P.S. I Like You(71)



His car wasn’t in front when I pulled up, but I checked all the rooms and backyard anyway. He wasn’t here. I didn’t know why I thought he’d come running to me when I was the person he was quite obviously running from right now.

I dropped Isabel’s car keys on the floor in my bedroom and collapsed onto my bed, not sure what to do at this point. Just wait for him to text me? I felt like there’d been too much waiting when it came to the two of us and I wasn’t sure we’d survive another session of it.

Wyatt’s head appeared around my partially open door. “Hi.”

“Hey.”

“Can I talk to you?” He inched his way into my room, but lingered by the door.

“Sure, come in.” I scooted over on the bed, still on my back, and patted the space next to me. My brother joined me there, lying next to me, staring at the ceiling. When he didn’t say anything I asked, “What’s going on?”

“I hope you don’t hate me.”

I propped myself up on my elbows, worried now. “I don’t hate you. What happened?”

He couldn’t look at me. He stared hard at the ceiling like it wasn’t just an empty white expanse. Like it might actually be telling him something. Judging him. Finally, he spit out, “I was the one who broke your guitar. I’m sorry.”

I sighed and let myself fall back again.

“You hate me now.”

“No, I don’t hate you. I could never hate you. I’m tired. I’ve just had a long day.”

“You’re not mad?”

I was mad and sad and frustrated and feeling very guilty for having blamed Jonah all this time for something he hadn’t done.

“We need to apologize to Jonah, don’t you think?”

“Yes.”

“Together?” I held up my hand and Wyatt put his against it. His fingers were nearly as long as mine. When had that happened? “How did you break it, anyway?” Maybe I shouldn’t have asked. The story might only ignite the anger that I didn’t have the energy for right now.

“I fell on it.”

“What? Why was it out of the case?”

Wyatt looked embarrassed. “I wanted to learn how to play … like you.”

I smiled and tousled his hair. “Who taught you the flattery rule?”

“Dad.”

I grabbed him by the arm and helped him off my bed. “Come on. Before you learn how to play, you need to listen to all the music in the world.”

“All of it? That’s a lot.”

“Well, you need to figure out what you like best. First, let’s go talk to Jonah and then I’ll give you a few tracks to start with.”

Wyatt’s foot connected with the keys on the carpet and they flew into the wall with a clunk. He picked them up and held them out for me. “Why do you have Isabel’s car?”

“I had to do something important.”

“Oh. Do you need to go do it?”

I pocketed the keys. “Later. This is important, too.”



I was in the car again. Wyatt and I had apologized to Jonah. I’d found a few perfect songs for Wyatt. And I’d written Cade a letter. It was all I could think of to do. Now I was going to drop the letter off at his house.

It was a letter that talked about how sorry I was and how all these years I’d misjudged him. How I understood why he’d acted like he had at his birthday party—he’d been waiting for his dad to call and was hurt when he hadn’t. I understood why he tried to help other people when he thought they were hurting by diverting attention, by making people laugh, because that’s how he dealt with his problems. I ended the letter by telling him that I wasn’t going to walk away from him. He couldn’t get rid of me this easily.

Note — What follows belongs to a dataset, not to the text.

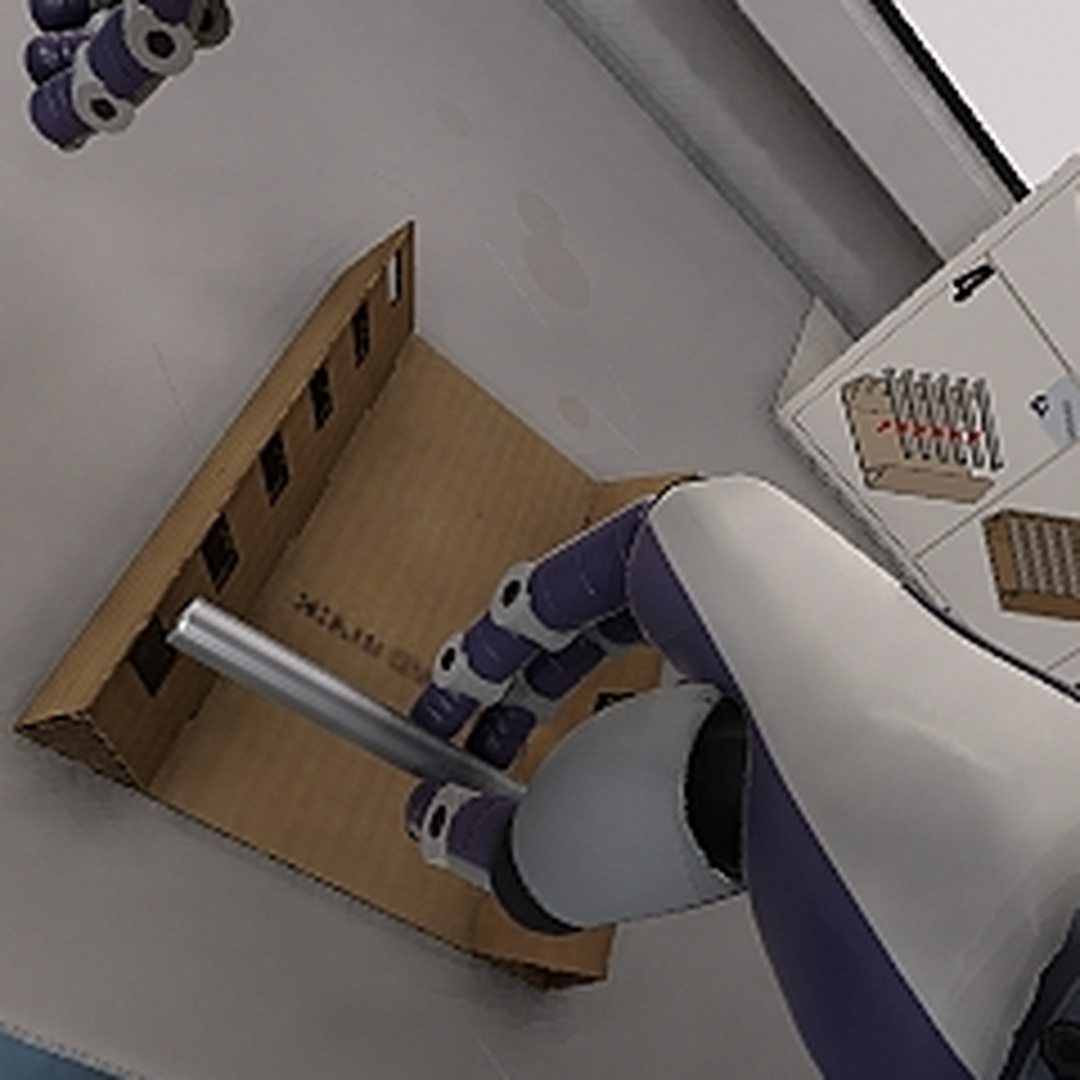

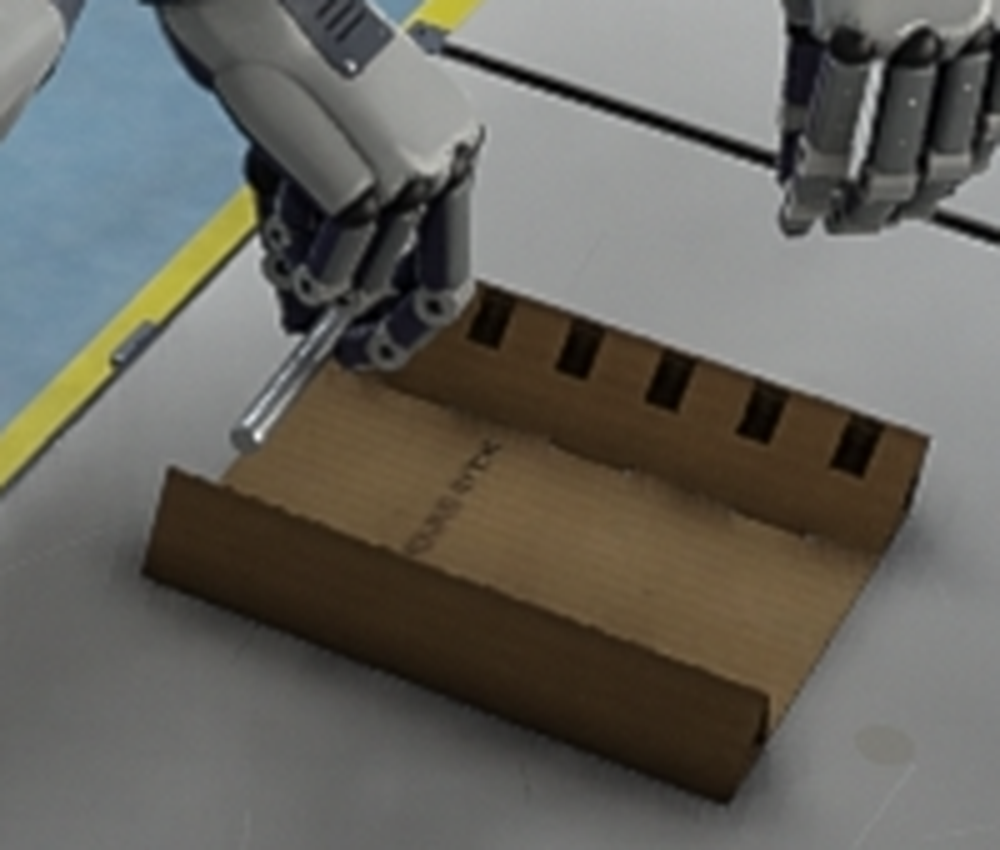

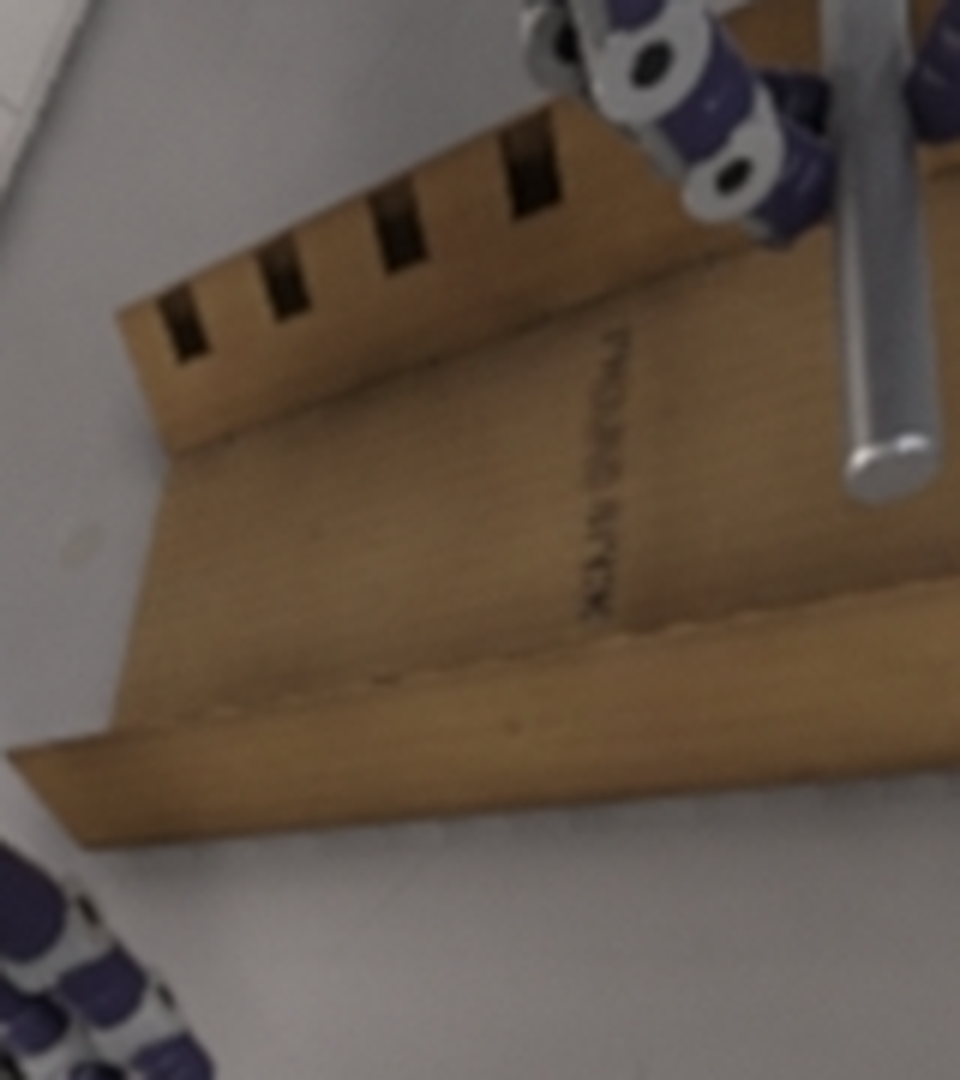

I gripped the steering wheel, the letter sitting on the passenger seat, waiting to be read. I wished Cade were sitting in the passenger seat instead.

I was halfway to his house when I realized there was one place I hadn’t looked. The one and only place he had ever taken me—the hotel with the golf course.

I crossed three lanes of traffic to make a U-turn, eliciting a long honk from a black Suburban. I waved but didn’t make eye contact.

Cade was going to be there. He had to be.

I got to the hotel, parked, and followed the path he had led me on that night. I got turned around a few times, but eventually I found the gate. The one he had climbed. It was locked, like it had been that night. The moon was bright tonight and lit the path beyond the gate better than it had when we had been here.

I leaned against the gate and pulled out my phone again.

Are you at the hotel? I texted. If you are, I’m here and in 5 minutes I’m going to climb this gate even though I’ll totally get caught … and I’m not sure I can actually climb a gate. And I’m wearing a skirt. Please don’t make me climb this gate.

I stood on my tiptoes and tried to see even a glimpse of the patio where we had sat. I could only see some colorful tips of a potted plant. I tugged on the bars. The gate wasn’t going to open. The top was flat, without pointy spikes like I’d seen on many gates. The kind of points that could impale a person. This was a good thing. But the bars that led up to the top had no horizontal connections. How had Cade climbed it that night?

“I can do this,” I muttered. “After all, I’m the world’s greatest runner now; this should be easy.” I shoved my foot in between a couple of bars to give me my first boost up.